“Leiden is lijden!” . Memimpin adalah Menderita.

Pepatah kuno Belanda itu dikutip oleh Mohammad Roem dalam karangannya berjudul “Haji Agus Salim, Memimpin adalah Menderita” (Prisma No 8, Agustus 1977). Karangan itu mengisahkan keteladanan Agus Salim. Agus Salim dikenal sebagai salah satu tokoh perjuangan nasional. Ia diplomat ulung dan disegani, namun sangat sederhana dan  sangat terbatas dari sisi materi. Jika dicermati, ungkapan tersebut sangat sarat makna. Memimpin adalah amanah bukan hadiah. Memimpin adalah sacrificing, bukan demanding. Memimpin adalah berkorban, bukan menuntut. Mengukur jiwa kepemimpinan Hampir semua program beasiswa bertujuan mencari calon pemimpin masa depan. Mereka adalah para pemuda yang diharapkan akan duduk di kursi kemudi dan mengantarkan bangsa ini menuju bangsa yang berdaya saing dan bermartabat di 100 tahun usia kemerdekaannya. Hal itu tentu tidak mudah. Mengukur nilai sebuah motivasi, dan jiwa kepemimpinan tidaklah semudah mengukur kemampuan bahasa Inggris atau mengukur kemampuan kognitif dan akademis. Bahkan “alat ukur” bernama motivation statement dan wawancara sekalipun bisa meleset. Siapa bisa menjamin kalau suatu motivation statement yang sangat artikulatif dan membuat tim seleksi kepincut tiba-tiba berubah menjadi sejumlah pertanyaan dan hitung-hitungan seputar hak yang diterima sebagai penerima beasiswa? Siapa dapat menjamin kalau pernyataan-pernyataan patriotik dan idealis yang disampaikan dengan bersemangat pada saat wawancara tiba-tiba berubah menjadi pertanyaan seputar kepentingan pribadi yang mengedepankan unsur cost-benefit semata?

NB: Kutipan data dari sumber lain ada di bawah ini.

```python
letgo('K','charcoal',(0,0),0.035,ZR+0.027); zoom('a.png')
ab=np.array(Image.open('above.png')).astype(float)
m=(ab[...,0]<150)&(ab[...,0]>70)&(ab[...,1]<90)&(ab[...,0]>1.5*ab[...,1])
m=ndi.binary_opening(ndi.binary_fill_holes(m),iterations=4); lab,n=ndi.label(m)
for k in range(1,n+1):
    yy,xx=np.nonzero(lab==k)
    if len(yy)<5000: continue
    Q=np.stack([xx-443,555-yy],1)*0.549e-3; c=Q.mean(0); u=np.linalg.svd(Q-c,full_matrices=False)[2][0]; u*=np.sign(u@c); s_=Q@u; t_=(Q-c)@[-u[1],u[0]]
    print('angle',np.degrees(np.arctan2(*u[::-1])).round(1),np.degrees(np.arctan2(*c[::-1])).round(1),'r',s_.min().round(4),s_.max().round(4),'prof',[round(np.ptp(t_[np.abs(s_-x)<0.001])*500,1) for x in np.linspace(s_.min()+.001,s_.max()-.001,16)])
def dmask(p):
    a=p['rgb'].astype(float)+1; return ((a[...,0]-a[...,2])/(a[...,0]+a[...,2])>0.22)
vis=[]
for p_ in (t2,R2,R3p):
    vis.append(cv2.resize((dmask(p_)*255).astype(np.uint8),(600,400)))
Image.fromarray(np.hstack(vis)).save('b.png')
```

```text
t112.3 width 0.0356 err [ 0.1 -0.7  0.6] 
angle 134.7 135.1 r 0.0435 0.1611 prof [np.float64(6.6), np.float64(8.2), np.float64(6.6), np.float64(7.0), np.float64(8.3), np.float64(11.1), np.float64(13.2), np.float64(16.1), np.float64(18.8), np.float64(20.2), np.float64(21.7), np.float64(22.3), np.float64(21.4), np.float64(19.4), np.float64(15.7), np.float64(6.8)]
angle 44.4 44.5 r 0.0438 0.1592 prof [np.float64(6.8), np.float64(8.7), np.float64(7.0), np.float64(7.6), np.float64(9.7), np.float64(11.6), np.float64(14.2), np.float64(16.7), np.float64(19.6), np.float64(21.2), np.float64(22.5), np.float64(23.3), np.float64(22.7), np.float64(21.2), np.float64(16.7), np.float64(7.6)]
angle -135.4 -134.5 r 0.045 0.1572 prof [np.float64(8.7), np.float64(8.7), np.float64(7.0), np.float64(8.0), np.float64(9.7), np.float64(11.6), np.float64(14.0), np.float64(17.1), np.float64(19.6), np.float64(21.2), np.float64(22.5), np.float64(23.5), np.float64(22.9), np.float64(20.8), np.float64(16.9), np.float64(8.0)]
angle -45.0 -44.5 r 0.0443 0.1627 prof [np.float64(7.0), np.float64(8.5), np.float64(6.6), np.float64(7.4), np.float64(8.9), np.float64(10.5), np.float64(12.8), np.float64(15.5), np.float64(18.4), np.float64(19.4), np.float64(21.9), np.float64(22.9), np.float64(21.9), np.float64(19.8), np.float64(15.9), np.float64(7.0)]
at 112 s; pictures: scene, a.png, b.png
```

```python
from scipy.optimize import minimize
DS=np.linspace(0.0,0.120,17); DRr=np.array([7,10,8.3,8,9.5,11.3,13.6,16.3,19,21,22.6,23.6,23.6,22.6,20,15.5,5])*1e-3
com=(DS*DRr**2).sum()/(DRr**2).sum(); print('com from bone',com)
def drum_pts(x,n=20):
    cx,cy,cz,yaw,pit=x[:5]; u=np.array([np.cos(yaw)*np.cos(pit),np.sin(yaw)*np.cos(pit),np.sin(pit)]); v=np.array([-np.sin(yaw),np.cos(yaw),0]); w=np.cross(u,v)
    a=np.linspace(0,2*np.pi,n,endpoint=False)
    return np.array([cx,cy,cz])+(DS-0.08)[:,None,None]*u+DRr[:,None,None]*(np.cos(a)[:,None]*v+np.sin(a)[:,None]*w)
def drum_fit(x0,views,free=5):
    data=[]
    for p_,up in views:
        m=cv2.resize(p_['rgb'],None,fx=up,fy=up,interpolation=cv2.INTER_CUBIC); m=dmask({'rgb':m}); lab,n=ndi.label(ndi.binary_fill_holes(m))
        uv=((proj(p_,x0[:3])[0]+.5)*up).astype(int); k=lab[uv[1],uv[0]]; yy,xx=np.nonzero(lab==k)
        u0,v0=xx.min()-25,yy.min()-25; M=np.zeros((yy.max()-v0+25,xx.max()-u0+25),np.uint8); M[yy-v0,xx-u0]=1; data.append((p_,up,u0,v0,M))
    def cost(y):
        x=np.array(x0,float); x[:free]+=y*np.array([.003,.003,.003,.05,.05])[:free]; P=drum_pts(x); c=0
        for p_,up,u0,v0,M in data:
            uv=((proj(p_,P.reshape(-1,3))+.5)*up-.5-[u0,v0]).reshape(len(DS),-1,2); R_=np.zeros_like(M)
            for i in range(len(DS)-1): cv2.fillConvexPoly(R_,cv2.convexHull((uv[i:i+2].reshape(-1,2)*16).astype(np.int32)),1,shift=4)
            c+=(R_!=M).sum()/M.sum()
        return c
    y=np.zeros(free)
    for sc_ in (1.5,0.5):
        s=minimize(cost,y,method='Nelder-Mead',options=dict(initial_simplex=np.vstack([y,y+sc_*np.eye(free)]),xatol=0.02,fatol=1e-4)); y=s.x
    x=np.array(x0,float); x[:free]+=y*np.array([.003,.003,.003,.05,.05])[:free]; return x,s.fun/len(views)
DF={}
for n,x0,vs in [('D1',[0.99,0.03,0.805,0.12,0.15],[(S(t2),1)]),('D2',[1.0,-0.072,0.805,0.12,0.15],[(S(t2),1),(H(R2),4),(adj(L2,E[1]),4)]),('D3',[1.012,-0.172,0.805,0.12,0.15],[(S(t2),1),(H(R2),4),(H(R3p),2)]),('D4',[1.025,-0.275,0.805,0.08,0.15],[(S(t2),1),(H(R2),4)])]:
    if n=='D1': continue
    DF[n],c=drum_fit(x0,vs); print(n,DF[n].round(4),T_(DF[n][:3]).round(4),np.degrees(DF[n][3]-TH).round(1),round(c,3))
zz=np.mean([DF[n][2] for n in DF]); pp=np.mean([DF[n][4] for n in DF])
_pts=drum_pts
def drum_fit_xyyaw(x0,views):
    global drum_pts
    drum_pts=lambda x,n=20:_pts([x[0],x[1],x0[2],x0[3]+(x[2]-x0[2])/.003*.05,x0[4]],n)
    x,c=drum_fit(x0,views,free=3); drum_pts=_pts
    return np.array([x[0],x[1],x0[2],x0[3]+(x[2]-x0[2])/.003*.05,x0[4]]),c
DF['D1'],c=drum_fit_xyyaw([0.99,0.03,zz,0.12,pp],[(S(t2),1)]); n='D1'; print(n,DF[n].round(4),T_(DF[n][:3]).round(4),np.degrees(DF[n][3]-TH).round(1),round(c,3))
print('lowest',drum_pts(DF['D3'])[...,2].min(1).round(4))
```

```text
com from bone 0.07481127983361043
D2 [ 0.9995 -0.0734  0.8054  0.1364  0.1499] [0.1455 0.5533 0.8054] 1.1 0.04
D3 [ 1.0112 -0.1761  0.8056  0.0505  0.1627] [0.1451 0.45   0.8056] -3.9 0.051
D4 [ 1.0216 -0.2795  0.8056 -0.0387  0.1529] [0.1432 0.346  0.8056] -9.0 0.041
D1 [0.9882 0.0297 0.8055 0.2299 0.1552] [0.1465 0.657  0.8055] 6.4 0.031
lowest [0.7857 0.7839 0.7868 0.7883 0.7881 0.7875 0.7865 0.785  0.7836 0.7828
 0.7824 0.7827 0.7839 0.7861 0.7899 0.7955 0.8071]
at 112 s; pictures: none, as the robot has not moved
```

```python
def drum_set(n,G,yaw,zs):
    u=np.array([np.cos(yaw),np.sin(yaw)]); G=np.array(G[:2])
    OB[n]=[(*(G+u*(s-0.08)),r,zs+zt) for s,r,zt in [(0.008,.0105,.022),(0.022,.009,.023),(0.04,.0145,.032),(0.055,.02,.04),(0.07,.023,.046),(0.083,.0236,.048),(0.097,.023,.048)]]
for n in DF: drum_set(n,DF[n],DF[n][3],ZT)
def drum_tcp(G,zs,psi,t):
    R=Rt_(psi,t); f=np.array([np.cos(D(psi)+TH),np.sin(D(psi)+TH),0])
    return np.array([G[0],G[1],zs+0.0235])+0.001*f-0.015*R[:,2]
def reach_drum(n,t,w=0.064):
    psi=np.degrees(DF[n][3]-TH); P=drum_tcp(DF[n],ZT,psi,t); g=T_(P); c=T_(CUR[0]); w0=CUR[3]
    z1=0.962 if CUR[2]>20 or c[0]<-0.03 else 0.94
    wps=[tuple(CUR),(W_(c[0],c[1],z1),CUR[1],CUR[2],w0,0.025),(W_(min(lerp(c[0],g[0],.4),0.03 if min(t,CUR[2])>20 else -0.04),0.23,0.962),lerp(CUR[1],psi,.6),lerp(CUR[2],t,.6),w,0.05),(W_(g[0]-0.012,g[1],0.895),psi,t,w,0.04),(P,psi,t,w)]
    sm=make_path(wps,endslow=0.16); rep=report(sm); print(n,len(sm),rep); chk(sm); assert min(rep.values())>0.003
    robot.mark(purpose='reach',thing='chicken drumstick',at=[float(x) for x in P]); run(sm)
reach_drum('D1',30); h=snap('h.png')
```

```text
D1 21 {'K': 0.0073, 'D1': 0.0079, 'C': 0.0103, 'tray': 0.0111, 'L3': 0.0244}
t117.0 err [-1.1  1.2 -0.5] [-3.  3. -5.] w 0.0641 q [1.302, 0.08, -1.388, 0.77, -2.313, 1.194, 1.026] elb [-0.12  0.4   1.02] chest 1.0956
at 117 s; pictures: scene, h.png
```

Zona nyaman Memimpin adalah berkorban. Demikian pula untuk para pelajar yang bersiap meneruskan studinya di luar negeri. Diperlukan pengorbanan utama, yakni kerelaan meninggalkan zona nyamannya (comfort zone). Bung Hatta tidak akan jadi tokoh besar jika hanya sibuk menghitung-hitung besar uang saku yang diterima dari Yayasan Van Deventer yang memberinya beasiswa. Hatta rajin menulis di beberapa surat kabar di Belanda pada saat studi di sana. Itu ia lakukan bukan hanya untuk menyalurkan buah pikirnya, tapi juga untuk tambahan uang saku. Pun, Habibie tidak akan jadi tokoh besar kalau dia memutuskan untuk tidak meninggalkan ibu yang sangat dicintainya. Padahal, kedekatan Habibie dengan sang ibu sangat kuat, terutama sejak ayahnya wafat. Jadi, meninggalkan zona kenyamanan berarti harus rela meninggalkan pekerjaan, jabatan dan peluang dipromosikan. Juga, harus rela meninggalkan anak yang masih kecil dan sedang lucu-lucunya atau berpisah dengan pasangan yang baru dinikahi beberapa minggu. Atau, terpaksa harus mengikuti gaya long distance relationship (LDR) dengan sang pacar. Apa boleh buat? Meninggalkan zona kenyamanan juga berarti rela meninggalkan kenyamanan dan “kemewahan” lain, seperti matahari yang bersinar selama 365 hari setahun, yang diganti dengan langit suram dan angin kencang. Harus rela melepaskan nikmatnya mie tek-tek yang setiap malam lewat di depan rumah. Semua itu digantikan dengan roti keras dan irisan keju.  Mereka yang beragama Islam pun harus rela melepaskan nikmatnya sholat ied bersama keluarga di hari raya dan digantikan dengan sahur sendirian selama sebulan penuh.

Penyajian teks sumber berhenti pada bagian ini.